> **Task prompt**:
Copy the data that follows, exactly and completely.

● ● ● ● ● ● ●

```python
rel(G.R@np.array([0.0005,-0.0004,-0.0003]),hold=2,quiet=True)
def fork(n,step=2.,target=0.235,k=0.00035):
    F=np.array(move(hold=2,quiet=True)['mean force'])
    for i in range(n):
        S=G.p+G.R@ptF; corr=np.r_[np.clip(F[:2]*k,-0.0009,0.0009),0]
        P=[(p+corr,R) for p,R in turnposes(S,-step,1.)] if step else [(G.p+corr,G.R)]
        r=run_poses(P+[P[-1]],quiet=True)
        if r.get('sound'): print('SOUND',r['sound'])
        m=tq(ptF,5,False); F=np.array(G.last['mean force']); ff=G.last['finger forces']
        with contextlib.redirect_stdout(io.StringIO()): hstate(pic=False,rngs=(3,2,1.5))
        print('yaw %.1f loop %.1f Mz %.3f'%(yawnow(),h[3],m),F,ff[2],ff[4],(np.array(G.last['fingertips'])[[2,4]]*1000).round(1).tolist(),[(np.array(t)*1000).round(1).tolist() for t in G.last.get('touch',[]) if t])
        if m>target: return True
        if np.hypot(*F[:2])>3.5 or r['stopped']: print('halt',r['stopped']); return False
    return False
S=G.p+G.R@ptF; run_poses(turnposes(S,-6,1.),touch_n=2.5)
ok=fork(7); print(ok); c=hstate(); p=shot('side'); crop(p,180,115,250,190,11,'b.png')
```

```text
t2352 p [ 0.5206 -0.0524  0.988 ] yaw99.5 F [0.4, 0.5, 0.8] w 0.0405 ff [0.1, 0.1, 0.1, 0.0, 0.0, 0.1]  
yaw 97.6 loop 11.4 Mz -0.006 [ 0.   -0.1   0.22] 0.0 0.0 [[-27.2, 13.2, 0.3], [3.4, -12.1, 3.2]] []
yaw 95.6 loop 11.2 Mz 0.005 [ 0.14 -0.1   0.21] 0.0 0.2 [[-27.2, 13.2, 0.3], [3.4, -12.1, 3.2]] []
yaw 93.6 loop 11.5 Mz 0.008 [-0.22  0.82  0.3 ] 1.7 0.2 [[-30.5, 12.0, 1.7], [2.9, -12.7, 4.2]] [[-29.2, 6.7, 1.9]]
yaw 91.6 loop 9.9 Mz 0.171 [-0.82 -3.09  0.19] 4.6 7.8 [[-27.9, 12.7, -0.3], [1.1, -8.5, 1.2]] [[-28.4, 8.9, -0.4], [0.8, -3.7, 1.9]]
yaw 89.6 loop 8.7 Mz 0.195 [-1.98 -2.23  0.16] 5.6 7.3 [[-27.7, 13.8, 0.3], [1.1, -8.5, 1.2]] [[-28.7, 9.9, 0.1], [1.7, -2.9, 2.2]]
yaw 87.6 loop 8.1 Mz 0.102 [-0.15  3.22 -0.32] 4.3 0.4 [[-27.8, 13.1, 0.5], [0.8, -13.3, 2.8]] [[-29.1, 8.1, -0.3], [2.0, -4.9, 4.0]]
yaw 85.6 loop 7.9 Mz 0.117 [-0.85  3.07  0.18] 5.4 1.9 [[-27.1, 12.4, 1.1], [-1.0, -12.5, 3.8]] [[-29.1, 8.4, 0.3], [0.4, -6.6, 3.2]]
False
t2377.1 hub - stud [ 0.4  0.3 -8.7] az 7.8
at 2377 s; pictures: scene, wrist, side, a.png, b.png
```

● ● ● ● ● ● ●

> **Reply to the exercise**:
```python
rel(G.R@np.array([0.0005,-0.0004,-0.0003]),hold=2,quiet=True)
def fork(n,step=2.,target=0.235,k=0.00035):
    F=np.array(move(hold=2,quiet=True)['mean force'])
    for i in range(n):
        S=G.p+G.R@ptF; corr=np.r_[np.clip(F[:2]*k,-0.0009,0.0009),0]
        P=[(p+corr,R) for p,R in turnposes(S,-step,1.)] if step else [(G.p+corr,G.R)]
        r=run_poses(P+[P[-1]],quiet=True)
        if r.get('sound'): print('SOUND',r['sound'])
        m=tq(ptF,5,False); F=np.array(G.last['mean force']); ff=G.last['finger forces']
        with contextlib.redirect_stdout(io.StringIO()): hstate(pic=False,rngs=(3,2,1.5))
        print('yaw %.1f loop %.1f Mz %.3f'%(yawnow(),h[3],m),F,ff[2],ff[4],(np.array(G.last['fingertips'])[[2,4]]*1000).round(1).tolist(),[(np.array(t)*1000).round(1).tolist() for t in G.last.get('touch',[]) if t])
        if m>target: return True
        if np.hypot(*F[:2])>3.5 or r['stopped']: print('halt',r['stopped']); return False
    return False
S=G.p+G.R@ptF; run_poses(turnposes(S,-6,1.),touch_n=2.5)
ok=fork(7); print(ok); c=hstate(); p=shot('side'); crop(p,180,115,250,190,11,'b.png')
```

```text
t2352 p [ 0.5206 -0.0524  0.988 ] yaw99.5 F [0.4, 0.5, 0.8] w 0.0405 ff [0.1, 0.1, 0.1, 0.0, 0.0, 0.1]  
yaw 97.6 loop 11.4 Mz -0.006 [ 0.   -0.1   0.22] 0.0 0.0 [[-27.2, 13.2, 0.3], [3.4, -12.1, 3.2]] []
yaw 95.6 loop 11.2 Mz 0.005 [ 0.14 -0.1   0.21] 0.0 0.2 [[-27.2, 13.2, 0.3], [3.4, -12.1, 3.2]] []
yaw 93.6 loop 11.5 Mz 0.008 [-0.22  0.82  0.3 ] 1.7 0.2 [[-30.5, 12.0, 1.7], [2.9, -12.7, 4.2]] [[-29.2, 6.7, 1.9]]
yaw 91.6 loop 9.9 Mz 0.171 [-0.82 -3.09  0.19] 4.6 7.8 [[-27.9, 12.7, -0.3], [1.1, -8.5, 1.2]] [[-28.4, 8.9, -0.4], [0.8, -3.7, 1.9]]
yaw 89.6 loop 8.7 Mz 0.195 [-1.98 -2.23  0.16] 5.6 7.3 [[-27.7, 13.8, 0.3], [1.1, -8.5, 1.2]] [[-28.7, 9.9, 0.1], [1.7, -2.9, 2.2]]
yaw 87.6 loop 8.1 Mz 0.102 [-0.15  3.22 -0.32] 4.3 0.4 [[-27.8, 13.1, 0.5], [0.8, -13.3, 2.8]] [[-29.1, 8.1, -0.3], [2.0, -4.9, 4.0]]
yaw 85.6 loop 7.9 Mz 0.117 [-0.85  3.07  0.18] 5.4 1.9 [[-27.1, 12.4, 1.1], [-1.0, -12.5, 3.8]] [[-29.1, 8.4, 0.3], [0.4, -6.6, 3.2]]
False
t2377.1 hub - stud [ 0.4  0.3 -8.7] az 7.8
at 2377 s; pictures: scene, wrist, side, a.png, b.png
```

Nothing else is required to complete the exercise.